While Canara Robecco Equity is opportunistic, Quantum Long-term Equity has a cost advantage

Which fund is better between Canara Robecco Equity and Quantum Long-term Equity? I would also like your opinion on IDFC Premier Equity Plan A.

Answering your first question, both are good funds. But both are a little different from one another. Canara Robecco Equity Diversified has been fairly opportunistic. It has done extremely well over the past 4 years and generated nice returns, but it is not following a very well articulated principle. Compared to that, Quantum Long Term Equity has 1 per cent lower expense. That apart, it has a very well-knit portfolio of proven companies, which has so far not exceeded 25 stocks. Both funds are different and both have produced similar returns. If both do just as well over a long period of time, Quantum Long Term Equity will generate superior returns simply because it has nearly a 1 per cent cost advantage on an annual basis.

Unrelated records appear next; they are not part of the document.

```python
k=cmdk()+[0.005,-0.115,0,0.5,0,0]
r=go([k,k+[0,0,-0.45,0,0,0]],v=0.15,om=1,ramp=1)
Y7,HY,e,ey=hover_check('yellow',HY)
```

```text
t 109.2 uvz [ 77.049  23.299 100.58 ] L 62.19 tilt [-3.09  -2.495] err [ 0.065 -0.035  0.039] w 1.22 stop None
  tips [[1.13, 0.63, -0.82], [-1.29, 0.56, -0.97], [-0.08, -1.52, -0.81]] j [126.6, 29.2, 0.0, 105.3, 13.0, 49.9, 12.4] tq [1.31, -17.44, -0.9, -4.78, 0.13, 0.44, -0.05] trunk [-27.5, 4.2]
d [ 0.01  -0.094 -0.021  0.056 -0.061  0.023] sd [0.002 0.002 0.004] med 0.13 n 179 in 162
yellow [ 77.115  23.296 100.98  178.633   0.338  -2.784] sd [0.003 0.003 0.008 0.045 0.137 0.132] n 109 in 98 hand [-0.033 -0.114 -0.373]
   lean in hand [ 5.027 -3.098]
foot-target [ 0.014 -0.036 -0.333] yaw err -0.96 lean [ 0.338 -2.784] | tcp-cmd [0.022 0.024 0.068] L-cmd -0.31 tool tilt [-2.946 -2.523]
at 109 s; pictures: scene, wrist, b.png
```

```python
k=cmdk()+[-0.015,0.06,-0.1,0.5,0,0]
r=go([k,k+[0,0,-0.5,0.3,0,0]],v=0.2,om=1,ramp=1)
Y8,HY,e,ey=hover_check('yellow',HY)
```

Coming to your second question, IDFC Premier Equity Plan A had done very well till about 3 months back. But now the market decline has taken its toll on it. This fund has a very unusual portfolio, it tries to spot some theme and tries to capitalize on that. The fund was able to withstand the market decline much better till about 2 months back, but now it has crumbled to some extent. We still believe in the fund, even though it is vulnerable to mid- and small-cap stocks. If they do poorly, the fund will suffer. It can also suffer if there is a change in its fund manager leaves. These are the things to keep in mind about this fund.